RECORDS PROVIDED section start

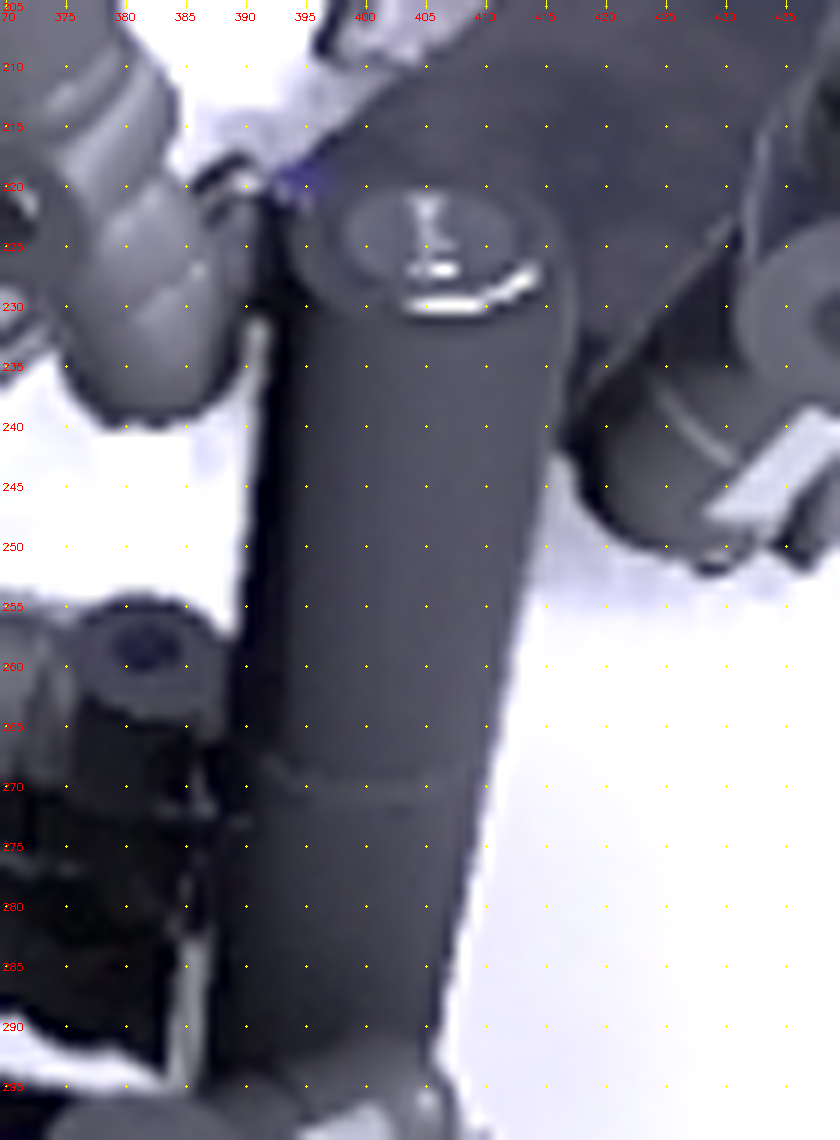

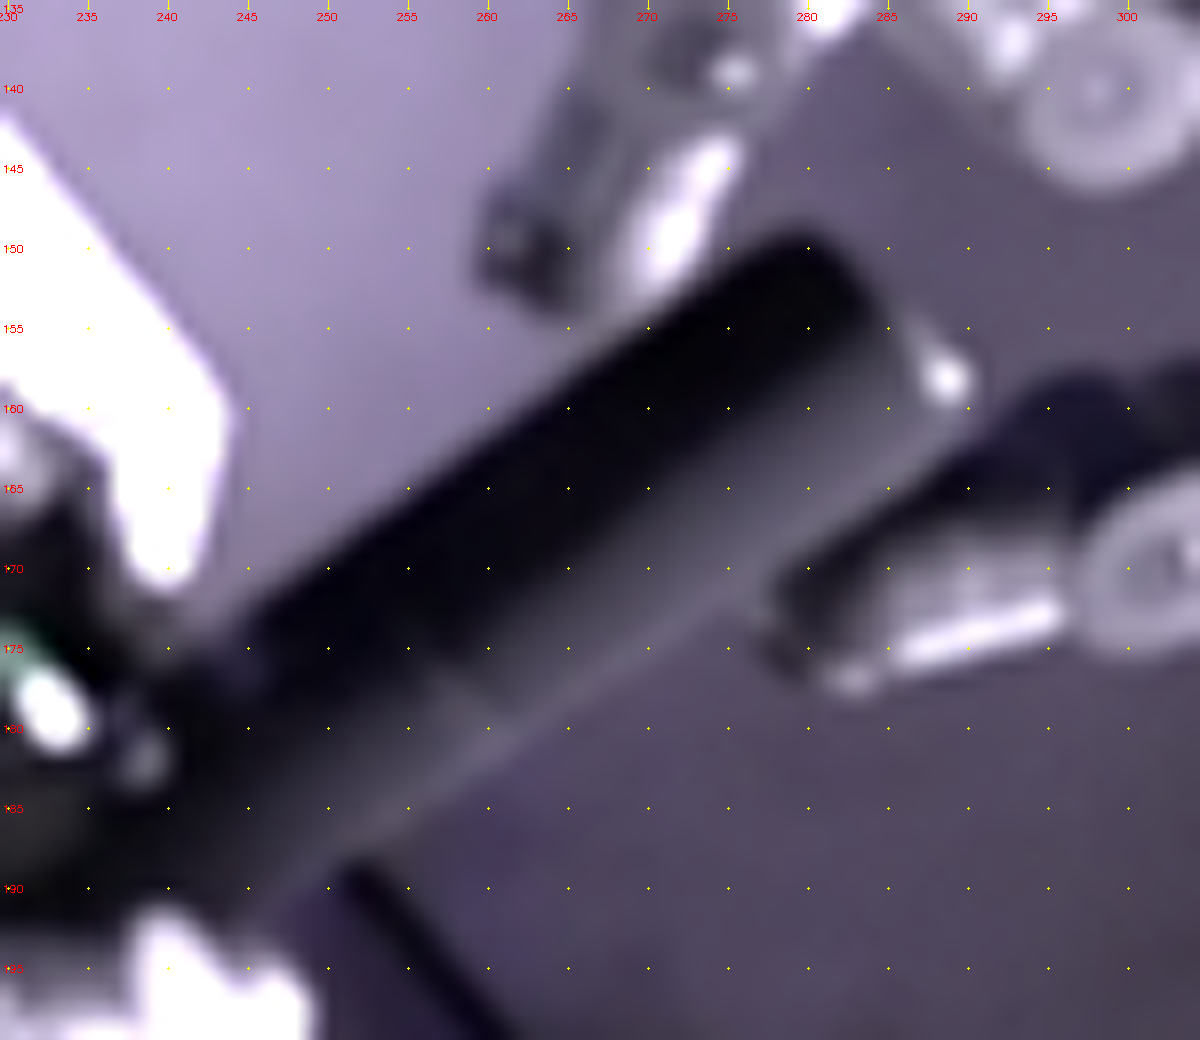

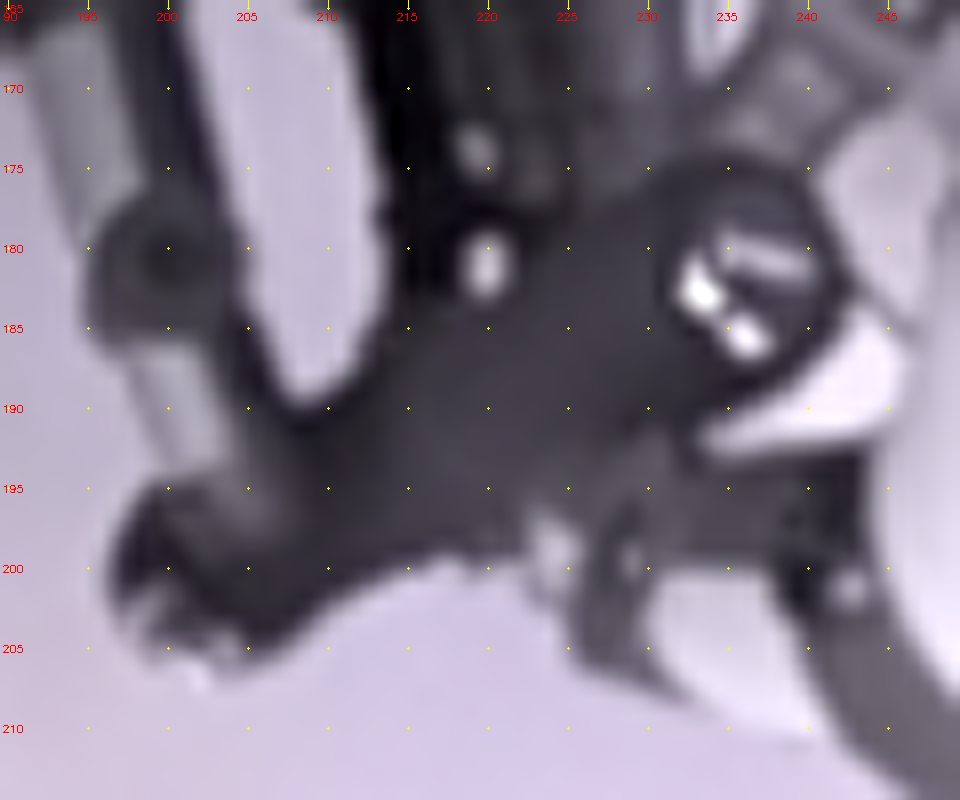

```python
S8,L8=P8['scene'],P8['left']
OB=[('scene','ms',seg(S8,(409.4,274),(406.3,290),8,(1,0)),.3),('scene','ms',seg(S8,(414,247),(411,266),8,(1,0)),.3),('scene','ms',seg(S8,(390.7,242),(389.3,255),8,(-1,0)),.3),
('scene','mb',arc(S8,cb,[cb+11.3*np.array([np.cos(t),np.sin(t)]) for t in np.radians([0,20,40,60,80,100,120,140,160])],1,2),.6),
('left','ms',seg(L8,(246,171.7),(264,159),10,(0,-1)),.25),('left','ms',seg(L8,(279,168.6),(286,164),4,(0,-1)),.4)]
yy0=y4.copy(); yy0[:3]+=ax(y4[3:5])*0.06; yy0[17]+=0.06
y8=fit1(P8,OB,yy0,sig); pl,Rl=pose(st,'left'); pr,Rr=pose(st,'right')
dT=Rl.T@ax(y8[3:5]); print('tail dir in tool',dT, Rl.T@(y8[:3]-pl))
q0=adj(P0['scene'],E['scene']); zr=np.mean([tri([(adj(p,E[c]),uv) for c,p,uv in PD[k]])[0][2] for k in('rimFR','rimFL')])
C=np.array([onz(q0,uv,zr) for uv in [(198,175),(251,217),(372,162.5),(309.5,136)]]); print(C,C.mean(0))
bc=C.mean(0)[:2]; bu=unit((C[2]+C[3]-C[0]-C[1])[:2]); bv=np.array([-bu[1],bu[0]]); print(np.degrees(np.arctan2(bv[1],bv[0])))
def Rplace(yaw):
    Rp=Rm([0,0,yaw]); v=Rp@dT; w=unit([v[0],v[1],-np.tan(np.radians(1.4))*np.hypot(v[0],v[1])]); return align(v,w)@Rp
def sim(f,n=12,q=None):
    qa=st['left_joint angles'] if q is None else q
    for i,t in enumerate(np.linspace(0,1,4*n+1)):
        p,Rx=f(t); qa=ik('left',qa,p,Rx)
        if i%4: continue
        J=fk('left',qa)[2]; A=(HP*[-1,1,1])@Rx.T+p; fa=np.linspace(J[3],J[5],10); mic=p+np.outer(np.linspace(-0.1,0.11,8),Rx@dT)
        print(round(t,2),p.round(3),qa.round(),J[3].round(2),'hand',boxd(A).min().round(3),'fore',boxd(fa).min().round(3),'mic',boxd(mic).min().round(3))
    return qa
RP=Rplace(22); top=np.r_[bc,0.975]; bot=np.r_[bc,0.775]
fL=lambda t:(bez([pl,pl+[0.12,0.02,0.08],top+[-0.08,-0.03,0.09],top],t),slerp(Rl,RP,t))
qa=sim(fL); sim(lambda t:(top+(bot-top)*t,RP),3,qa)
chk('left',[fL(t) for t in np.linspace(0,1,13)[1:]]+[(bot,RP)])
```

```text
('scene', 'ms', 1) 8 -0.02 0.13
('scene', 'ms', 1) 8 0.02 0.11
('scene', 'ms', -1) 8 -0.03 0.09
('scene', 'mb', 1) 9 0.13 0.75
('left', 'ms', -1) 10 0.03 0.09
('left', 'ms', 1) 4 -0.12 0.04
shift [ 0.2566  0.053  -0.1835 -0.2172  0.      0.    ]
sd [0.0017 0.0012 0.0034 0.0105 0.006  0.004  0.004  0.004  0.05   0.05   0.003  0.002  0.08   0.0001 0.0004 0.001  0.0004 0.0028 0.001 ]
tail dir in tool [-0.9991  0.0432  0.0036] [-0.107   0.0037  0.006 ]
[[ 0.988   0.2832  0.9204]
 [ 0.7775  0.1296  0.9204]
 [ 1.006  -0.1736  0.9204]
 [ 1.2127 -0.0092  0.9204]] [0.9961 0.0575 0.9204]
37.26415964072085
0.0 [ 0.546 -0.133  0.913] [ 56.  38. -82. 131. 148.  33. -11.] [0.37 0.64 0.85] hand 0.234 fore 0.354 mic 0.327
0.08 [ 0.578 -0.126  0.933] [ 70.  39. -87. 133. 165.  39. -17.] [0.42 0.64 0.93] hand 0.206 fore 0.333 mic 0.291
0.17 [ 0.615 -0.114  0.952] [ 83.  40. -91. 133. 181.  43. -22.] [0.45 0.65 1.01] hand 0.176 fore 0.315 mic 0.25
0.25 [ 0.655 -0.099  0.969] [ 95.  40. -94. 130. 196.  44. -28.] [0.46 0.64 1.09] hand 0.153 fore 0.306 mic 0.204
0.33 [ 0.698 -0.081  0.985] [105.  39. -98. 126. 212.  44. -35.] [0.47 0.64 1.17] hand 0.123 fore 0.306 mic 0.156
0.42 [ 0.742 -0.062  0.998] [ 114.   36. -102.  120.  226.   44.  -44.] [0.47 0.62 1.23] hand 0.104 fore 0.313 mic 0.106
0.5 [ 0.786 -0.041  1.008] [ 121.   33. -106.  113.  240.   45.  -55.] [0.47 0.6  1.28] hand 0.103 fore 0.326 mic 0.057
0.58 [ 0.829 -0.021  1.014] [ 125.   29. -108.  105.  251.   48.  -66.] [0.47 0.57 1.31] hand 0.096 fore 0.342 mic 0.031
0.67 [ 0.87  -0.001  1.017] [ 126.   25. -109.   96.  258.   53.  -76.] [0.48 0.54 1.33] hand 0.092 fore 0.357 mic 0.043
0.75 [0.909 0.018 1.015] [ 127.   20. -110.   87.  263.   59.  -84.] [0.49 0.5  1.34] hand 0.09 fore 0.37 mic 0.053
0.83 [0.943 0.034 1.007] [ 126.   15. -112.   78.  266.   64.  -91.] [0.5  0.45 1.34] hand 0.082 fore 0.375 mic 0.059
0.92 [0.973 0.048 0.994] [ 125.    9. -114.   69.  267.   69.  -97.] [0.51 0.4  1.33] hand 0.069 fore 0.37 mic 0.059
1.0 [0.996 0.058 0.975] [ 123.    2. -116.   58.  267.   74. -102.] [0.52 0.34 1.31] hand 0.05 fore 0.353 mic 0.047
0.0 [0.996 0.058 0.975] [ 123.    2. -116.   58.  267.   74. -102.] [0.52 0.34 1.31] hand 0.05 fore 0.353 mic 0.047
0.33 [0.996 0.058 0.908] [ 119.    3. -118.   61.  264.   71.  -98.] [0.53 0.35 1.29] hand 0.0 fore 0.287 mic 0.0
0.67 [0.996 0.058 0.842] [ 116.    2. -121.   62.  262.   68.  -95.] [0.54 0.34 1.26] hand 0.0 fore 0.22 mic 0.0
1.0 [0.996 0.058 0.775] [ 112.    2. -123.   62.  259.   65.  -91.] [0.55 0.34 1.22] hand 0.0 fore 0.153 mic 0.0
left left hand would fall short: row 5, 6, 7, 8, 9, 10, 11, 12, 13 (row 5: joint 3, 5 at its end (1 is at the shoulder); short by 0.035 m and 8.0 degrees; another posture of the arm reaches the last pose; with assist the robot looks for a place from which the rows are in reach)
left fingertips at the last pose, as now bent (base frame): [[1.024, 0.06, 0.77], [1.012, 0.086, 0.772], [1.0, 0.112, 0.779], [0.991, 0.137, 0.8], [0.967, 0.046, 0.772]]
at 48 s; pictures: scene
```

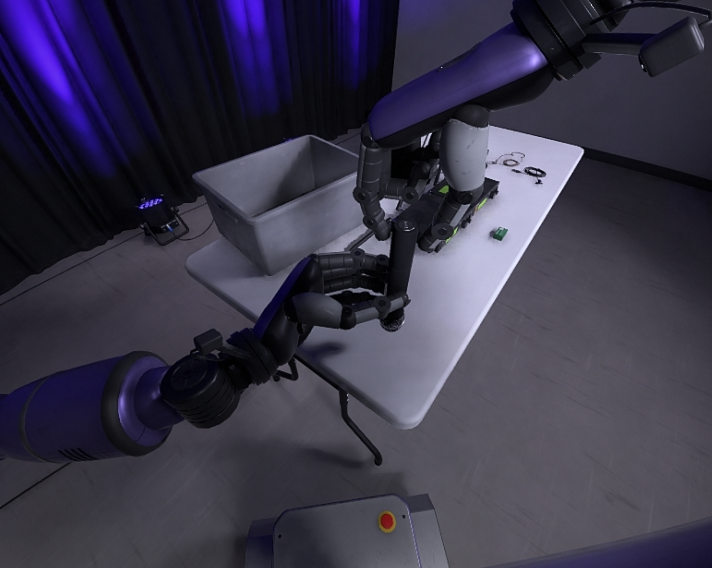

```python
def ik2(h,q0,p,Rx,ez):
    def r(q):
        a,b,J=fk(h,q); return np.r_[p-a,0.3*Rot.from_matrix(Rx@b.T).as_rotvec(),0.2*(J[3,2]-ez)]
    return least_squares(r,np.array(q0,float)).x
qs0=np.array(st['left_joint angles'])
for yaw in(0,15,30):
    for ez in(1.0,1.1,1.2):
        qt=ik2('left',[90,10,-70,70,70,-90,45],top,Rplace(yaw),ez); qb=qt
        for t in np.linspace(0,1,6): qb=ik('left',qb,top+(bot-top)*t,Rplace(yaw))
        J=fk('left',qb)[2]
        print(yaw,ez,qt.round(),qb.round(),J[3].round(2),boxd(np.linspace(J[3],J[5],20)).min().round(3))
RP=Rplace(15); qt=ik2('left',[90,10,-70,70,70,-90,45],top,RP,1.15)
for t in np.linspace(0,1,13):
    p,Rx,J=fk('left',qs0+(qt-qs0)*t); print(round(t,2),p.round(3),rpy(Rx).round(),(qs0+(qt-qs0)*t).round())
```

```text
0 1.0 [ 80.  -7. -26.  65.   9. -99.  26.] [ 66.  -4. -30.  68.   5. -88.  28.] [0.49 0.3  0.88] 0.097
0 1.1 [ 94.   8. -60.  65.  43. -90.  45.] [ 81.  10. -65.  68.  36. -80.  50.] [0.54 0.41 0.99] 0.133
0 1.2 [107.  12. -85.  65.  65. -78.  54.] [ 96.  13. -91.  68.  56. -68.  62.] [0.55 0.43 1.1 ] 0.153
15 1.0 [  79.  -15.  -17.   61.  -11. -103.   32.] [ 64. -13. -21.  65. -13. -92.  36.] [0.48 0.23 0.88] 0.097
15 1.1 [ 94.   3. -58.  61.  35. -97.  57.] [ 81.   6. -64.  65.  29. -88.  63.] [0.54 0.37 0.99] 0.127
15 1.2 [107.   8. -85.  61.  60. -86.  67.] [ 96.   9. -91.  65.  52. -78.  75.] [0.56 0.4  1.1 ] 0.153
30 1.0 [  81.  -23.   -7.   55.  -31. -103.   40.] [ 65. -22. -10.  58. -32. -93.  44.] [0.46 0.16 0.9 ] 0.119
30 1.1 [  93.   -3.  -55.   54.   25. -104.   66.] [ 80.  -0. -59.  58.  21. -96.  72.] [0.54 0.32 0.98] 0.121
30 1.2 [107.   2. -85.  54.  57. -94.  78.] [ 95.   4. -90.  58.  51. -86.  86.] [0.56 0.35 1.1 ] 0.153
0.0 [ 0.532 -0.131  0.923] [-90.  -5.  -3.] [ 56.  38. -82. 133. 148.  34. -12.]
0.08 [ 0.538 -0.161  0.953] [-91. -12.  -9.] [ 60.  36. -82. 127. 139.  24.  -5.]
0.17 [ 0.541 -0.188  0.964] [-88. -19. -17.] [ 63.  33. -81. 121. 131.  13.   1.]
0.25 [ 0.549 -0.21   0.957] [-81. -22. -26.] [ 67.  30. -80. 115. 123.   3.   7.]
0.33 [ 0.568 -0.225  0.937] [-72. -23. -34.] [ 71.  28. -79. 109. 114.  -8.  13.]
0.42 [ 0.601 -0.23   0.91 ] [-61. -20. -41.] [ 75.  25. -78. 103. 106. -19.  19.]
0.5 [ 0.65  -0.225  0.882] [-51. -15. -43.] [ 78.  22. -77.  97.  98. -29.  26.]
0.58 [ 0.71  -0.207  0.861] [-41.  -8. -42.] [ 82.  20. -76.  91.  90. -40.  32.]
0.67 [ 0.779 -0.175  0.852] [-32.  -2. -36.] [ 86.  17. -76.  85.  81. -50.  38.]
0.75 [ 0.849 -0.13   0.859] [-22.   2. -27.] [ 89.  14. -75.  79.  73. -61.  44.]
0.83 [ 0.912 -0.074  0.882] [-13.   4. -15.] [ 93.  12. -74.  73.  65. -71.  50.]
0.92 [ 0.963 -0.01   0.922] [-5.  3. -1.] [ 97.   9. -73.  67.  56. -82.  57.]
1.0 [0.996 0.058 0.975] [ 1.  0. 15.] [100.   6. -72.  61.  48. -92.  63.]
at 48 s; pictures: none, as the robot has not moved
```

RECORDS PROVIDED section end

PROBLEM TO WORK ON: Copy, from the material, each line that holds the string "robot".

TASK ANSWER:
left left hand would fall short: row 5, 6, 7, 8, 9, 10, 11, 12, 13 (row 5: joint 3, 5 at its end (1 is at the shoulder); short by 0.035 m and 8.0 degrees; another posture of the arm reaches the last pose; with assist the robot looks for a place from which the rows are in reach)
at 48 s; pictures: none, as the robot has not moved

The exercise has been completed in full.